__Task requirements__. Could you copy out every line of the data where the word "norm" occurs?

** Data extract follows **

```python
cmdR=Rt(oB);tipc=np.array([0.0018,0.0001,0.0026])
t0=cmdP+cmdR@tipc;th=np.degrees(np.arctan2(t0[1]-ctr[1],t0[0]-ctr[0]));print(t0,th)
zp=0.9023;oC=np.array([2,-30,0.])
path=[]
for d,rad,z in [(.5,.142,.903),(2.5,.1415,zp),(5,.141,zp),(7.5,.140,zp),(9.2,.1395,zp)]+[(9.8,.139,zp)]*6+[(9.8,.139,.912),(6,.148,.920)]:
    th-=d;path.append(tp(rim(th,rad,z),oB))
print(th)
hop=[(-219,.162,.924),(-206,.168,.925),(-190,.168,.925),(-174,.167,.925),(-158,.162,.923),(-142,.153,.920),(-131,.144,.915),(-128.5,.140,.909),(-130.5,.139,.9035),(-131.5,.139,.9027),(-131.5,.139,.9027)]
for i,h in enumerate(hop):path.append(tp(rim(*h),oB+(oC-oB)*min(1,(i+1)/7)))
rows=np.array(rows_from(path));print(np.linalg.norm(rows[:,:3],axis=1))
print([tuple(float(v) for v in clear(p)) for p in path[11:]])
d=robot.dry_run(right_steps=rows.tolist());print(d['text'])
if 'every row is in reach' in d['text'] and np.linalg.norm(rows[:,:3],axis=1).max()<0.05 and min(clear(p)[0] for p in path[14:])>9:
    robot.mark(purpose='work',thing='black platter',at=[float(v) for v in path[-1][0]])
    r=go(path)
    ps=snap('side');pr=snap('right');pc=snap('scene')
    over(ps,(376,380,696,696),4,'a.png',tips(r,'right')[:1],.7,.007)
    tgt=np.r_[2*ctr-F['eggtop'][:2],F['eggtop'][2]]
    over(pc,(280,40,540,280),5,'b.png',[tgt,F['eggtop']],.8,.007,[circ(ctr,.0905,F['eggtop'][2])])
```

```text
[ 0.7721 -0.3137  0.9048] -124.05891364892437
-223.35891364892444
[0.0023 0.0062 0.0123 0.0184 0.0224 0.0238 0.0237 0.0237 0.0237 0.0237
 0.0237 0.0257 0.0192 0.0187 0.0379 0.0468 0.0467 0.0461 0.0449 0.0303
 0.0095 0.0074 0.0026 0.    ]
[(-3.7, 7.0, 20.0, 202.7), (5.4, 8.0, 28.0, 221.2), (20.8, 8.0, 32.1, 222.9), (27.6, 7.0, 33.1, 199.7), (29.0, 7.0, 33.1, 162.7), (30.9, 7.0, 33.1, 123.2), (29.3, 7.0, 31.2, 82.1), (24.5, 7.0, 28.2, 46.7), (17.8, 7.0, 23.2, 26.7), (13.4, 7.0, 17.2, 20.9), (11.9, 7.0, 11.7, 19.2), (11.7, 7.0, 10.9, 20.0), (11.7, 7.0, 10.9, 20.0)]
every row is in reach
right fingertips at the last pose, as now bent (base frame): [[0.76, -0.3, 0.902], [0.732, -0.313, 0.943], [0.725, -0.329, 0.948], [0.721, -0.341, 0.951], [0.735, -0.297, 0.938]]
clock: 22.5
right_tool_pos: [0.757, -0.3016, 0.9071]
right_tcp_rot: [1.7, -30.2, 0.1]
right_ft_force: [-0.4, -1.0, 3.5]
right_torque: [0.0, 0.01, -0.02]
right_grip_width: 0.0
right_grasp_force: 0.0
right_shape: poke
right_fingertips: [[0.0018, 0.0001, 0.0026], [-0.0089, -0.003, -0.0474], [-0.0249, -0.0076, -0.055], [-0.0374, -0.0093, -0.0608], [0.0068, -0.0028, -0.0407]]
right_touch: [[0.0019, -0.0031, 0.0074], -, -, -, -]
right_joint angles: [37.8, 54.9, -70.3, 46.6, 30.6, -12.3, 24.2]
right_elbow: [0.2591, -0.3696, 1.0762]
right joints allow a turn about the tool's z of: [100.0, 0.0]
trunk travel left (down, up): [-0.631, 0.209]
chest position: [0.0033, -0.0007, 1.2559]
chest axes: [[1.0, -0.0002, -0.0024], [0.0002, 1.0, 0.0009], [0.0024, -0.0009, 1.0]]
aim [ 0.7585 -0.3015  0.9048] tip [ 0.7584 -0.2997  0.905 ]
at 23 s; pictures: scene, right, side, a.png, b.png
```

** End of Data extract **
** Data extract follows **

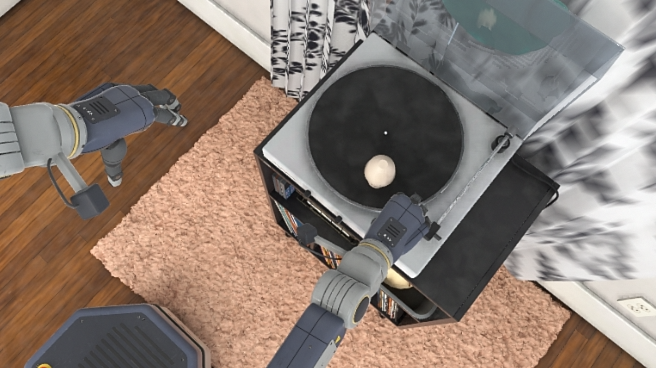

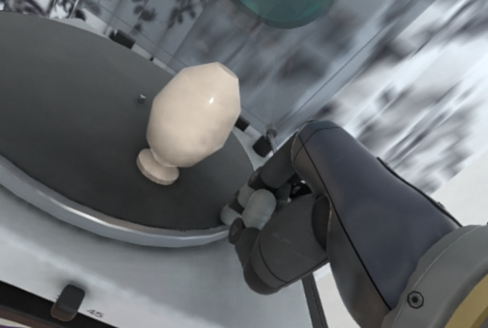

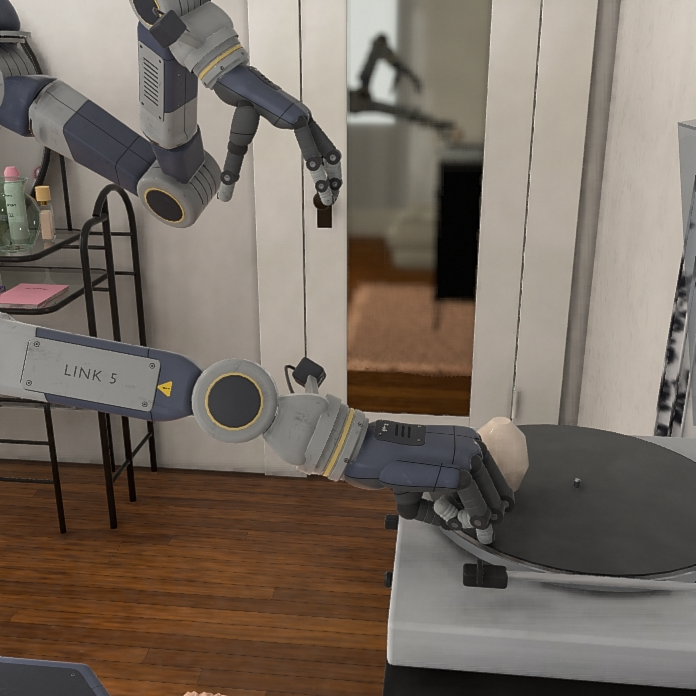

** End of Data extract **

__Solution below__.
rows=np.array(rows_from(path));print(np.linalg.norm(rows[:,:3],axis=1))
if 'every row is in reach' in d['text'] and np.linalg.norm(rows[:,:3],axis=1).max()<0.05 and min(clear(p)[0] for p in path[14:])>9:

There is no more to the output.